I'm looking for books that detail harrowing survival tales. I've read Endurance, about Shackleton's crew stranded in the Antarctic. I'm just now finishing The Indifferent Stars Above and it is EXACTLY what I'm looking for. What a truly heart-wrenching story.
I'm looking for stuff that makes you thankful for the comfortable life you get to live. Unforgiving, rugged, unfamiliar terrains. Bonus points if they take place in pre-modern times for that extra sense of hopelessness (not strictly necessary). True non-fiction only please!
by toad_goblin
20 Comments
Alive: The Story of the Andes Survivors, by Piers Paul Read
*In the Heart of the Sea: The Tragedy of the Whaleship Essex* [1820] by Nathaniel Philbrick.
*Ordeal by Hunger: The Story of the Donner Party* by George R. Stewart.
*The Raft: The Courageous Struggle of Three Naval Airmen Against the Sea* by Robert Trumbull.
*Bataan Death March: A Soldier’s Story* by James Bollich, CPL, 16th Bomb Squadron, 27th Bomb Group, U.S.A.A.F.
*Bataan Death March: A Survivor’s Account* by William E. Dyess, LTC, 21st Pursuit Squadron, 24th Pursuit Group, U.S.A.A.F.
*Tears in the Darkness: The Story of the Bataan Death March and Its Aftermath* by Michael and Elizabeth M. Norman.
*Inferno: The Epic Life and Death Struggle of the U.S.S. Franklin in World War II* by Joseph Springer.
*Hell from the Heavens: The Epic Story of the U.S.S. Laffey and World War II’s Greatest Kamikaze Attack* by John Wukovits.
*Ship of Ghosts: The Story of the USS Houston, FDR’s Legendary Lost Cruiser, and the Epic Saga of Her Survivors* by James D. Hornfischer.
*No Surrender: My Thirty-Year War* by 2LT Hiroo Onoda, IJA.
*Ray Parkin’s Wartime Trilogy: Out of the Smoke; Into the Smother; The Sword and the Blossom* by Ray Parkin[,]() Chief Petty Officer, H.M.A.S. *Perth*, Royal Australian Navy.
*First They Killed My Father: A Daughter of Cambodia Remembers* by Loung Ung.
The Wager, since you like shipwreck stories.
Pretty much any WWII story.
First They Killed My Father, about the Khmer Rouge
Into Thin Air, a classic about a climb gone wrong on Mt Everest
Into Thin Air by Krakauer
Society of the Snow, Pablo Vierci
Touching the void
Lauren Hillanbrand Unbroken.
We Die Alone by David Howarth is almost literally unbelievable, it’s great
When I Fell From The Sky by Juliane Koepcke.
The Worst Journey in the World from a member of Scott’s South Pole Expedition.
Flashes in the night (about the sinking of the Estonia)
The Narrow Road to the Deep North by Richard Flanagan.
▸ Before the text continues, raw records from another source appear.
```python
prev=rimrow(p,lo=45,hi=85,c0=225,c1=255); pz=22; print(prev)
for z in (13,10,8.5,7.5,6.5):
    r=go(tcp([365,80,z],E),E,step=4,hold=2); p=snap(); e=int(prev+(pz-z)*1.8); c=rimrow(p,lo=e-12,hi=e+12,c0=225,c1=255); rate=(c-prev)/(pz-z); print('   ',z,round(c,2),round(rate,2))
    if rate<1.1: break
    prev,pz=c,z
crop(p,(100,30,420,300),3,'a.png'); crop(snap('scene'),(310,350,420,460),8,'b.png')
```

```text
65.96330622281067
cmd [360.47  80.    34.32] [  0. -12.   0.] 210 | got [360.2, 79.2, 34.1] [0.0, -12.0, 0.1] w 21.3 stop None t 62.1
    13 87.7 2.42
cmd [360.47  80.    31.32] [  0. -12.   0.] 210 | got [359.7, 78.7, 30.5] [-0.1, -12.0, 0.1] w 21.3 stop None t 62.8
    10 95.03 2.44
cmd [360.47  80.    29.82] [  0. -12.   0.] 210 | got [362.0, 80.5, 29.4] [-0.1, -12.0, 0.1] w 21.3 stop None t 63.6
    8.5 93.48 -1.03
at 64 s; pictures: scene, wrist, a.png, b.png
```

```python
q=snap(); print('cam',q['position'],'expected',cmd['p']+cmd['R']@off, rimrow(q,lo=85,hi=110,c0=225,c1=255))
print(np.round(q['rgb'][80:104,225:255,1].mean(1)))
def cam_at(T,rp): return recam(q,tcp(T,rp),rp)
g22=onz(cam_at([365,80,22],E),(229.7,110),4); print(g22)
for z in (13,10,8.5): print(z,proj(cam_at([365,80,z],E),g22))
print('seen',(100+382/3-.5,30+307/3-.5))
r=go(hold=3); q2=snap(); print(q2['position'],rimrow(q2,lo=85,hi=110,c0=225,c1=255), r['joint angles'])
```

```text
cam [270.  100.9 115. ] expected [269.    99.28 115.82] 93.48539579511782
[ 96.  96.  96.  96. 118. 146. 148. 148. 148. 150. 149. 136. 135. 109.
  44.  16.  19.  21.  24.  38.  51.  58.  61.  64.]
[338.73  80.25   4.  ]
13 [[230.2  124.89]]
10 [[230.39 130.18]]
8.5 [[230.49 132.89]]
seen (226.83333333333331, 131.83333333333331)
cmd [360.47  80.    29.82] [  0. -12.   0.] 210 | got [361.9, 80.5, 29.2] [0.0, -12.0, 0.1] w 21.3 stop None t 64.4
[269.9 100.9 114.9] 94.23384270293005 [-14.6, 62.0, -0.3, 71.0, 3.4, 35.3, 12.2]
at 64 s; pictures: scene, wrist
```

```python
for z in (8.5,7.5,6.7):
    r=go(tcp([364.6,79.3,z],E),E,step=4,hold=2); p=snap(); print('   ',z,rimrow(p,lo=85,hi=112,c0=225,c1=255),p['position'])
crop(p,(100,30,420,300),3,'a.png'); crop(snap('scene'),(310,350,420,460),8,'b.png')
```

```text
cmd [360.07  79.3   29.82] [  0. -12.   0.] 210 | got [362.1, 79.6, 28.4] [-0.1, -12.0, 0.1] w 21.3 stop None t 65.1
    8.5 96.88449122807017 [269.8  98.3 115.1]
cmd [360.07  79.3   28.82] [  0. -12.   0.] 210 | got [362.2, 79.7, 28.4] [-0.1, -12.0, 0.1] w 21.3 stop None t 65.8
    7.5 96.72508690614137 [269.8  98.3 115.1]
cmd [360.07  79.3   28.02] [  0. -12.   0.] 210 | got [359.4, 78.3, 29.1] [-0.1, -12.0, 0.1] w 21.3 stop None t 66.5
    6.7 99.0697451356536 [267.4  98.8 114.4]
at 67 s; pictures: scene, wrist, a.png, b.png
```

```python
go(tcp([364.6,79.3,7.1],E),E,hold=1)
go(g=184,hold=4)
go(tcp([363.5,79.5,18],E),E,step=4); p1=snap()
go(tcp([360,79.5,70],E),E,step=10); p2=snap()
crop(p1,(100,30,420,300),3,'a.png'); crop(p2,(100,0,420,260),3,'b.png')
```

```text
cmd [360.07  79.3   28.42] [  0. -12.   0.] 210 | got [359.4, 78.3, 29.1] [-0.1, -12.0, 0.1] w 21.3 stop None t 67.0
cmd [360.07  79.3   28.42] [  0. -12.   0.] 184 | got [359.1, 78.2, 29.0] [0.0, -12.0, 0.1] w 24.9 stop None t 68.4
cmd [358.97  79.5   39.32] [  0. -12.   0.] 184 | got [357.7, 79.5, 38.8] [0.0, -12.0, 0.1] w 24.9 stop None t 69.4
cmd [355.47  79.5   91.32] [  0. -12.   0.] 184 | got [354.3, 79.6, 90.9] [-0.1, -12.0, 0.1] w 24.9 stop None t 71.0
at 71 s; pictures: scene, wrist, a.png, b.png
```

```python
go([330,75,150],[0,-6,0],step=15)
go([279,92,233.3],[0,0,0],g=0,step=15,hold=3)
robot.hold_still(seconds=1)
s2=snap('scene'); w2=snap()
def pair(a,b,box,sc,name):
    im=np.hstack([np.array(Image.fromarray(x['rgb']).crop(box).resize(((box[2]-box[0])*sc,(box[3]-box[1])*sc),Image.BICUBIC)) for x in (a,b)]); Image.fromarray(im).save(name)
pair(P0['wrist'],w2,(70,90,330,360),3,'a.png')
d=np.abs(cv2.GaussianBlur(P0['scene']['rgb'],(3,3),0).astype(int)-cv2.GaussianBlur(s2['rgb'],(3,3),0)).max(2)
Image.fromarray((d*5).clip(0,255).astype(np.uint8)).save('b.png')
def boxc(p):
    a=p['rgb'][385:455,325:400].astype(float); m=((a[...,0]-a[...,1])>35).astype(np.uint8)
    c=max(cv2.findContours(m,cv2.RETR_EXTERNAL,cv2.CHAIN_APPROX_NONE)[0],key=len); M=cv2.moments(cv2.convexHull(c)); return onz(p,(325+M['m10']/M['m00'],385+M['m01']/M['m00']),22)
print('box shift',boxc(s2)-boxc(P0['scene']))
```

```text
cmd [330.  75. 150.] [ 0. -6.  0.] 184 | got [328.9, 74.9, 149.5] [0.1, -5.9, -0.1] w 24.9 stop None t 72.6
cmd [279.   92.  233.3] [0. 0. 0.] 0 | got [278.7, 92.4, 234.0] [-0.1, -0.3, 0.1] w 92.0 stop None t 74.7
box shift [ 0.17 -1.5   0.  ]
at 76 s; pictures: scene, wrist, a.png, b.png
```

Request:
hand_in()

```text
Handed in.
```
A Booker Prize winner.
Survival in the Killing Fields – Haing Ngor
First the Killed my Father – Ung Loung
The Indifferent Stars Above
Ada Blackjack by Jennifer Niven, about an Inupiaq woman stranded on a remote island above the Arctic circle. The Ice Master by Jennifer Niven is also good, with strong connections to the events and themes of Endurance.
127 Hours: Between a Rock and a Hard Place
Books by Kent Nerburn:
Neither Wolf Nor Dog, The Wolf at Twilight, and the Girl who sang to the Buffalo.
The first one made me the most uncomfortable. The second hurt so deep i cried. The third…made me think.
Bury My Heart at Wounded knee.
Man’s Search for Meaning by Viktor Frankl. It’s a first-person account of surviving Auschwitz.
“Five days at Memorial : life and death in a storm-ravaged hospital” by Sheri Fink.
Those poor people.
Try the opposite of the ice stories–Sands of the Zahara. Harrowing! Also One Day in the Life of Ivan Denisovich is surviving the Gulag. And River of Doubt is surviving the Amazon.